I'd guess this is easier in grid graphics, but I'd have to do some research to verify.
This article by Paul Murrell shows the use of grid graphics to draw lines between two different coordinate systems, in this case lines that have end points specified in the native space of two separate sub-plots:
Paul Murrell. The grid graphics package. R News, 2(2):14-19, June 2002
It's on page 17 of the PDF article:
http://cran.r-project.org/doc/Rnews/Rnews_2002-2.pdf
I'm generating numerous plots with xlim and ylim values that I'm calculating on a per-plot basis. I want to put my legend outside the plot area (just above the box around the actual plot), but I can't figure out how to get the maximum y-value of the box around my plot area.

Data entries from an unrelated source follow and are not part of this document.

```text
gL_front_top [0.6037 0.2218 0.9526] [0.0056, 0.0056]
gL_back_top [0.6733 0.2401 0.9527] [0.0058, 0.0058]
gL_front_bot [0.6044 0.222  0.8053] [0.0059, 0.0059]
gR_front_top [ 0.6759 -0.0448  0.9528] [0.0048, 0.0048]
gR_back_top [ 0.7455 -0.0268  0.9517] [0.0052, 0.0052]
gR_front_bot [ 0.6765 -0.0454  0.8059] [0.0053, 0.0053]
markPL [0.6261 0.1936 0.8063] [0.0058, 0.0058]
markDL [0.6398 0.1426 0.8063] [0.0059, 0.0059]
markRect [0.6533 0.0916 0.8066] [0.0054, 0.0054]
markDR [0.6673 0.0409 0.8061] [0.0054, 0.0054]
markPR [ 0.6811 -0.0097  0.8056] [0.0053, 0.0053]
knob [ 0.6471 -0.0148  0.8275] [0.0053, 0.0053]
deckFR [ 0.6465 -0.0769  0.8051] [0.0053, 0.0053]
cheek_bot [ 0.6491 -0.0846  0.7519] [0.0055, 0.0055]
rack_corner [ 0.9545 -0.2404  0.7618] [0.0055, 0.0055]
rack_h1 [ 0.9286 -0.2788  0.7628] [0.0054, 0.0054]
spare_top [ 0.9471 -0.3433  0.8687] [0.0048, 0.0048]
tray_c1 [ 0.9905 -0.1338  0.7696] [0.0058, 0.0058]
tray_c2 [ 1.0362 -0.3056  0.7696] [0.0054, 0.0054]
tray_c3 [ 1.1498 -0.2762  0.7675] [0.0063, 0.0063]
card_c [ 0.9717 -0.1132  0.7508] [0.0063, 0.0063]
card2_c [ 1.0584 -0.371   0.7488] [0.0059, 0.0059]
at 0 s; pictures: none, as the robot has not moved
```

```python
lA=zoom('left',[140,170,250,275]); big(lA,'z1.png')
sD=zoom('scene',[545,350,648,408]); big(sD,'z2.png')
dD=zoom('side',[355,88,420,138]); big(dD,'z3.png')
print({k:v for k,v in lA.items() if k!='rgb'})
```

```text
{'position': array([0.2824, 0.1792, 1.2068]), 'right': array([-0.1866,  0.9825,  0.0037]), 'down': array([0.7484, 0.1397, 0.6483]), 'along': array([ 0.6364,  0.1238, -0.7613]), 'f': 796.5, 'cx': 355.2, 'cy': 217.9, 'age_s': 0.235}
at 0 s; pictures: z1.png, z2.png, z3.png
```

Is there a method for even doing this? I can move the legend where I want it by manually changing the legend() x and y values, but this takes a LONG time for the amount of graphs I'm creating.
Thanks!
-JM
Here's a basic example illustrating what I think you're looking for using one of the code examples from ?legend.
#Construct some data and start the plot
x <- 0:64/64
y <- sin(3*pi*x)
plot(x, y, type="l", col="blue")
points(x, y, pch=21, bg="white")
#Grab the plotting region dimensions
rng <- par("usr")
#Call your legend with plot = FALSE to get its dimensions
lg <- legend(rng[1],rng[2], "sin(c x)", pch=21,
pt.bg="white", lty=1, col = "blue",plot = FALSE)
#Once you have the dimensions in lg, use them to adjust
# the legend position
#Note the use of xpd = NA to allow plotting outside plotting region
legend(rng[1],rng[4] + lg$rect$h, "sin(c x)", pch=21,
pt.bg="white", lty=1, col = "blue",plot = TRUE, xpd = NA)
The command par('usr') will return the coordinates of the bounding box, but you can also use the grconvertX and grconvertY functions. A simple example:
plot(1:10)
par(xpd=NA)
legend(par('usr')[1], par('usr')[4], yjust=0, legend='anything', pch=1)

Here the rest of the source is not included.